9. That we brand the recent re-opening of the African Slave Trade, under the cover of our national flag, aided by perversions of judicial power, as a crime against humanity, and a burning shame to our country and age, and we call upon congress to take prompt and efficient measures for the total and final suppression of that execrable traffic.


If you take the time to read the "causes of secession" linked earlier, you'll find that Lincoln's position on banning the spread of slavery to new states was precisely what pushed them over the edge, the certainty being that the Slave States (their own name for themselves BTW) would become even more of a minority.

Note that while Lincoln's own party was calling the slave trade "execrable traffic" as their official position, in the South they would soon get busy formulating a Constitution built upon chattel slavery as a "cornerstone" of their society (their own words, not mine).

In the Presidential Election of 1864, the Republican Party Platform was more explicit on the topic...

http://www.presidency.ucsb.edu/ws/?pid=29621

3. Resolved, That as slavery was the cause, and now constitutes the strength of this Rebellion, and as it must be, always and everywhere, hostile to the principles of Republican Government, justice and the National safety demand its utter and complete extirpation from the soil of the Republic; and that, while we uphold and maintain the acts and proclamations by which the Government, in its own defense, has aimed a deathblow at this gigantic evil, we are in favor, furthermore, of such an amendment to the Constitution, to be made by the people in conformity with its provisions, as shall terminate and forever prohibit the existence of Slavery within the limits of the jurisdiction of the United States.

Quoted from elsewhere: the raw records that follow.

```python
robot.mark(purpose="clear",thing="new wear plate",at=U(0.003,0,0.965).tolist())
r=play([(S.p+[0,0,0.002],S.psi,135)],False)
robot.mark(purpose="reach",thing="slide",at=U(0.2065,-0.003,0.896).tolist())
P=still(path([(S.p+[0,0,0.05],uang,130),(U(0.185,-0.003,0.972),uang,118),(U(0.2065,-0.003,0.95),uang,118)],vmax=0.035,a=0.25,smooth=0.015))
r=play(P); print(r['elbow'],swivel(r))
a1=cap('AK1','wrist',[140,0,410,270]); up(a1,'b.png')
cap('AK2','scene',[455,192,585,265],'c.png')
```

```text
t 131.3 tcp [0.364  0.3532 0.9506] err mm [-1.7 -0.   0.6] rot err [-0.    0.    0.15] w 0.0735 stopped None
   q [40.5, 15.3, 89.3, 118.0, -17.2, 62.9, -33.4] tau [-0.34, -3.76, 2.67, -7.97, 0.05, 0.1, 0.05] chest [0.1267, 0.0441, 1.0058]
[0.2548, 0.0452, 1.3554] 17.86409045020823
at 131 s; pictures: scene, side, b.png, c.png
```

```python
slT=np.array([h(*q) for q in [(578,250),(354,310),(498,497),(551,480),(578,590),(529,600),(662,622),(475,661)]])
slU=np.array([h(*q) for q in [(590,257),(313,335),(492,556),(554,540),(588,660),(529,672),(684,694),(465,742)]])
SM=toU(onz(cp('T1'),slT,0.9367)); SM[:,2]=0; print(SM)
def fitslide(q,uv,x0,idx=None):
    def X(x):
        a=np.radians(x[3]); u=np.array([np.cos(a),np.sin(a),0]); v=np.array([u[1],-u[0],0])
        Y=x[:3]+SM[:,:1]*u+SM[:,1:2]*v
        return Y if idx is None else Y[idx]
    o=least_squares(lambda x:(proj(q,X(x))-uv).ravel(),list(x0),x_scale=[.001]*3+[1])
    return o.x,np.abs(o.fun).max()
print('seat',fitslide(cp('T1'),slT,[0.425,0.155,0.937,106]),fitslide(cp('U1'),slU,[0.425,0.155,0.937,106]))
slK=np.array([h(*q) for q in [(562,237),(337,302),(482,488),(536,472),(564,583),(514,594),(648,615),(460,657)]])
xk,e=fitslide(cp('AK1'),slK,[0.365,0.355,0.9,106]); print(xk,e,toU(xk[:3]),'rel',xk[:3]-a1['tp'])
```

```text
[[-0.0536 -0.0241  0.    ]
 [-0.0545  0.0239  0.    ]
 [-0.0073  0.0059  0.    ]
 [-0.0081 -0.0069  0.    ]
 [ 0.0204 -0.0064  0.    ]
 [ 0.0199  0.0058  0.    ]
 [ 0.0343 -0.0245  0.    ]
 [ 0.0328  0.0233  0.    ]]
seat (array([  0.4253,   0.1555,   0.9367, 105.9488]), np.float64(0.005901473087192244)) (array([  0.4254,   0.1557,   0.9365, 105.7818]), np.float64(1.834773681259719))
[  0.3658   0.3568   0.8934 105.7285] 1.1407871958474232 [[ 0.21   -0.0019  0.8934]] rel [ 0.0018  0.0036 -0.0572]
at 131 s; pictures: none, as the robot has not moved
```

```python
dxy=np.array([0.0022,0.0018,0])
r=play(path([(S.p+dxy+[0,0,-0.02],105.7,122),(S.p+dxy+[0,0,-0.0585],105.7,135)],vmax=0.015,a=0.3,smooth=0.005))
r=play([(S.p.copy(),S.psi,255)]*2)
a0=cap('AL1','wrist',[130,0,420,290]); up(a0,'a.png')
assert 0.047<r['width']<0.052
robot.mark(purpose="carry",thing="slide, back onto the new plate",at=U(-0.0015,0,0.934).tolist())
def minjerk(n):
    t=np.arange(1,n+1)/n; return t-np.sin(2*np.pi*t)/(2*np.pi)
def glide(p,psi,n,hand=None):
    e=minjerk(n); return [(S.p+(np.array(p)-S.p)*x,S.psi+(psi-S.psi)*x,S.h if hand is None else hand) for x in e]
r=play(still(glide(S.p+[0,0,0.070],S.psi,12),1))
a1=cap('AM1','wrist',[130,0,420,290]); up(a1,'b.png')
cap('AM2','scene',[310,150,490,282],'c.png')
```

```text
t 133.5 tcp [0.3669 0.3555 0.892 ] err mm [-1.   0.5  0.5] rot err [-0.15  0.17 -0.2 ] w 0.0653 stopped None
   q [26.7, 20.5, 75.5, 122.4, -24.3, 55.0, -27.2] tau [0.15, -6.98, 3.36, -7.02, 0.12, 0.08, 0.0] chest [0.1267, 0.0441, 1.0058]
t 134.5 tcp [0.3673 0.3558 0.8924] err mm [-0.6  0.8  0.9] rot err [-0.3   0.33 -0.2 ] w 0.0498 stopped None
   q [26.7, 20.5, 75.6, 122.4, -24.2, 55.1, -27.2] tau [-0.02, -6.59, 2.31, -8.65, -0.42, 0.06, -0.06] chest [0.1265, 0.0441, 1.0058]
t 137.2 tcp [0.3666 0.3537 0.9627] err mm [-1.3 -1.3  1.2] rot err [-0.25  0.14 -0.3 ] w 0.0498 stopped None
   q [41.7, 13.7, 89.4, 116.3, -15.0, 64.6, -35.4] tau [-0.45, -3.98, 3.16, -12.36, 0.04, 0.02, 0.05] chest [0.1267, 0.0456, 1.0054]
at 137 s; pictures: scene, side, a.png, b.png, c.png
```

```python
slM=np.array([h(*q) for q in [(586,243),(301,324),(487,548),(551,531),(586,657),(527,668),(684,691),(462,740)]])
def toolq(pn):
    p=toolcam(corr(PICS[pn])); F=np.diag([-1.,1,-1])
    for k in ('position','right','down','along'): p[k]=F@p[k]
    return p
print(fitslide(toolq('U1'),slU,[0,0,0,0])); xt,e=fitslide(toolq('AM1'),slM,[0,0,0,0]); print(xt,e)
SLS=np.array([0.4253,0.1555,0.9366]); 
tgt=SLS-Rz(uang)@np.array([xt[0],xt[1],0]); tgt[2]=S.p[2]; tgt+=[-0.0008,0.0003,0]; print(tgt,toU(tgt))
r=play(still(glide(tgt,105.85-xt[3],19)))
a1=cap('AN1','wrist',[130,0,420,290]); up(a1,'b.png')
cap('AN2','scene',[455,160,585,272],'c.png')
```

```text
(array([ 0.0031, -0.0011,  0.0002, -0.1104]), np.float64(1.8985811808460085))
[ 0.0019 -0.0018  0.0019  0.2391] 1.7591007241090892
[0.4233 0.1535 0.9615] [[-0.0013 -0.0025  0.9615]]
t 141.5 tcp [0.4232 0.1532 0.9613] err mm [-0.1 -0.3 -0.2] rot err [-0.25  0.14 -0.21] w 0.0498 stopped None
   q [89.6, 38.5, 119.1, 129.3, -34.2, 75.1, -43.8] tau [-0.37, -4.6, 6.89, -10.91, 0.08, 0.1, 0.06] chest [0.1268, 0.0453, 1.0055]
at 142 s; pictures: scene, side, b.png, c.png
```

Note that the Democrat Lincoln defeated in '64, George McClellan, was for a negotiated peace and compromise on the slavery issue.

Lincoln's masterwork was the Thirteenth Amendment, banning slavery in the whole United States, in very public progress before, and ratified after that '64 election.

So, if the war started over slavery in the South, and preservation of the Union in the North, Lincoln et al. damn sure made it about slavery too before the shooting was over.

Quote
Revisionist history is a great pulpit for which you can pontificate from


Revisionist history? Where?

OTOH, cherry-picking facts as you do because you cannot agree with the sentiments of the actual people on the scene is also revisionism.

General Grant's wife owned slaves, Grant himself fought on Lincoln's side, including for Lincoln's position on slavery. General Lee IIRC had freed his own slaves, but chose to fight for a Constitution that was built upon slavery.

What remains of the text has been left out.